A, Trends in antifungal therapy for disseminated systemic candidiasis. B, Trends in antifungal therapy for aspergillosis.

Aspergillosis. There were a total of 1002 patients who were diagnosed with aspergillosis (2%). The most common antifungal agents prescribed for patients with aspergillosis were voriconazole (43%) and LFAB (42%). In 2000-2001, 43% of all amphotericin preparations prescribed for aspergillosis were LFAB, while in 2005-2006, 92% were LFAB. All antifungal agents except fluconazole demonstrated significant changes in utilization over the study period (Figure 3B).
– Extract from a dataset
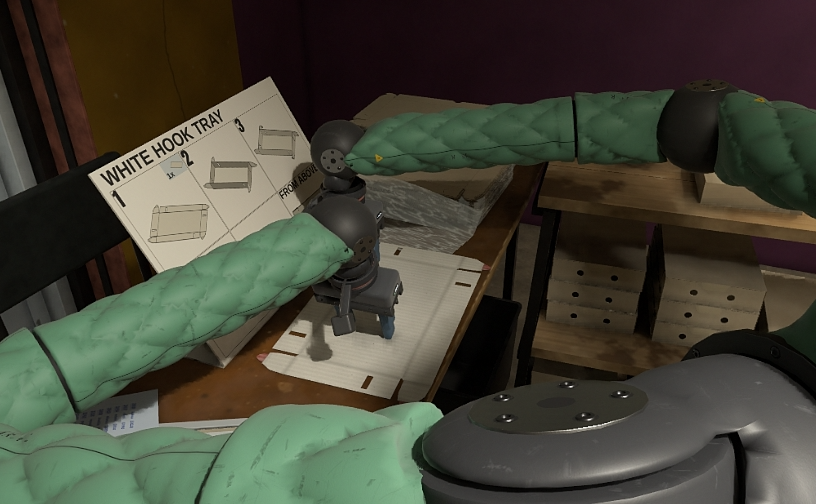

During the study period, there were 5839 neonatal hospitalizations requiring at least 1 dose of an antifungal agent. There was a significant increase in the number of neonatal patients treated with antifungal therapy during the 7-year period (P = 0.03). Fluconazole was the most commonly prescribed antifungal agent in neonates (65%), followed by AMB (30%) and LFAB (20%). The use of fluconazole and the echinocandins in neonates significantly increased during the study period (P = 0.03 and P = 0.04, respectively), whereas the use of AMB and flucytosine decreased over the same time period (P = 0.02 and P = 0.02, respectively) (Figure 4).

Trends in antifungal therapy for neonatal hospitalizations, 2000-2006.

A total of 1247 (21%) neonates were diagnosed with a fungal infection, most commonly a form of candidiasis (86%). Mucosal/superficial candidal infections accounted for 442 (35%) neonatal fungal infections, which were most commonly treated with fluconazole (71%), AMB (36%), and LFAB (15%). Disseminated/systemic candidiasis accounted for 631 (51%) neonatal fungal infections. AMB was used most commonly to treat these neonates (54%), followed by fluconazole (50%). Prescribing of AMB, LFAB, and the echinocandins for the treatment of neonatal disseminated/systemic candidiasis changed significantly during the study period. In 2000-2001, 14% of all amphotericin preparations prescribed were LFAB, while in 2005-2006, 63% were LFAB.